On the left of the above Red Lobster Lobsterfest Maine Lobster and Shrimp Trio is their Shrimp and Lobster Mac 'N' Cheese, a new dish that I think is one of the tastiest casseroles of all time. I consider one of my major wins to be the fact that my suggestion, when filling out their online survey, that they offer it as a permanent menu item, has happened, and it is now an official ongoing side dish by itself. The pleasure this item gives me, with its white cheddar and bacon sauce, topped with parmesan crumbs, goes beyond any culinary essence into that strange and wonderful area of comfort food.

This is interesting to me because I never had Mac 'N' Cheese as a child, it was not on my mother's list of edible family meals--my father was strictly a meat and potatoes man. And in all the thousands of restaurant meals I've enjoyed, this item on the Lobsterfest menu was the first time I ever saw the traditional favorite listed with or without the luxury of shrimp and lobster.

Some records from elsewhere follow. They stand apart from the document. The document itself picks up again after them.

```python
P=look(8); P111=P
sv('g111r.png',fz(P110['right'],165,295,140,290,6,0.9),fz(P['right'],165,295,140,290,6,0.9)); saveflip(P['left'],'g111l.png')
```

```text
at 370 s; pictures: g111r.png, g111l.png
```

So imagine my surprise when my good friend, theatre historian and author, Bonnie Weiss, who knows more about good places to eat in San Francisco than anyone I can think of, recommended we eat before a show last night at a place called Grub. Lo and behold, when I checked its website and read some reviews, I found that a favorite feature was their Mac 'N' Cheese bar. I would argue with that designation if it served any purpose, as it is not a bar in the sense that you go up and select your choices. Oh, there are choices, lots of them. They are called "throw ins" and include the following:

They charge $3 for the steak or lobster, but just $1 each for all the others. I had caramelized onions, spanish chorizo, and crispy pancetta, which I had never heard of before. I looked it up and found it to be a pork belly dish often called "Italian bacon", and what cinched it for me was the "crispy" part and the fact that it is cured with salt and spices such as nutmeg and fennel, then dried for a few months. Frankly, the final result was not as delicious as the Red Lobster version, nor as crunchy, but still an exceptional meal, and served in a large bowl so that I've saved enough of it for a substantial lunch after I finish writing this post. I think, however, I will add one of my favorite childhood comfort foods--Hebrew National Beef Salami--plus some chopped celery and walnuts. 

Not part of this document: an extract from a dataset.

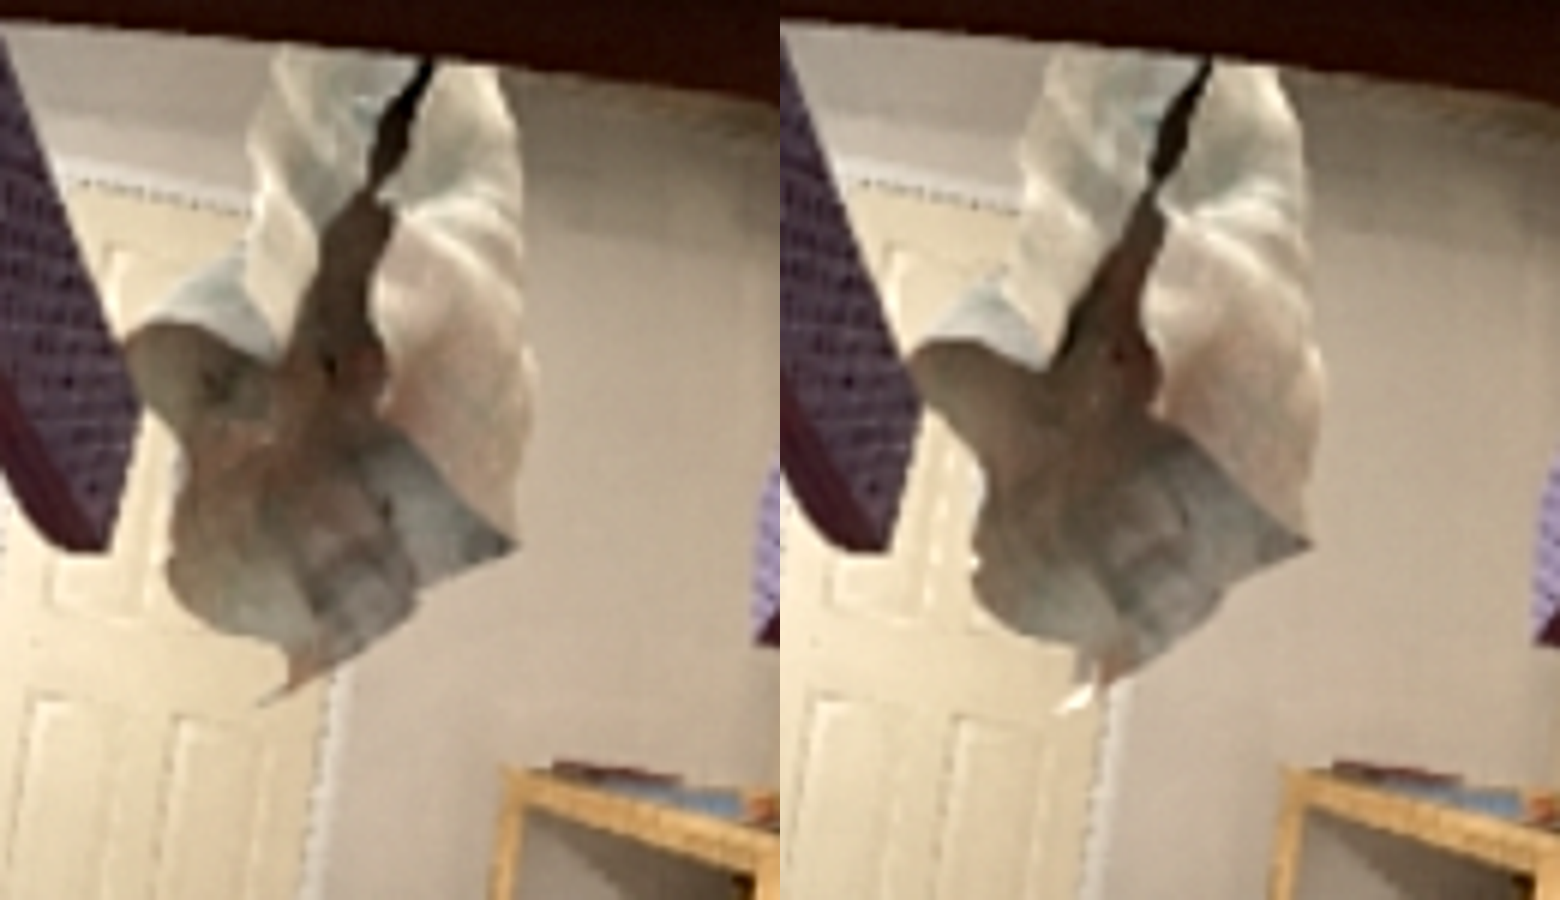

I suppose what my point is, other than my loving to discuss foods and flavors that I enjoy, is that some foods are comfort foods just because comfort is an inherent quality they have, not based on childhood nostalgia at all. My very first exposure to any version of Mac 'N' Cheese was as an adult in the form of Stouffers Noodles Romanoff. I would put the frozen entree in the oven and bake it until it was extra crispy and crunchy. I can still remember the taste of it and miss it a lot. I went online and found that I was not the only one mourning its disappearance. Many people also bemoan the loss of a do-it-yourself Noodles Romanoff from Betty Crocker. There are recipes galore for duplicating these treats, but that's not nearly the same to me. 

Though considered a very American dish, macaroni and cheese casseroles have a long history around the world. It shows up in a 14th Century English cookbook, and Thomas Jefferson is the first American known to have featured it on a menu for a state dinner. He imported both the pasta and the parmesan cheese. 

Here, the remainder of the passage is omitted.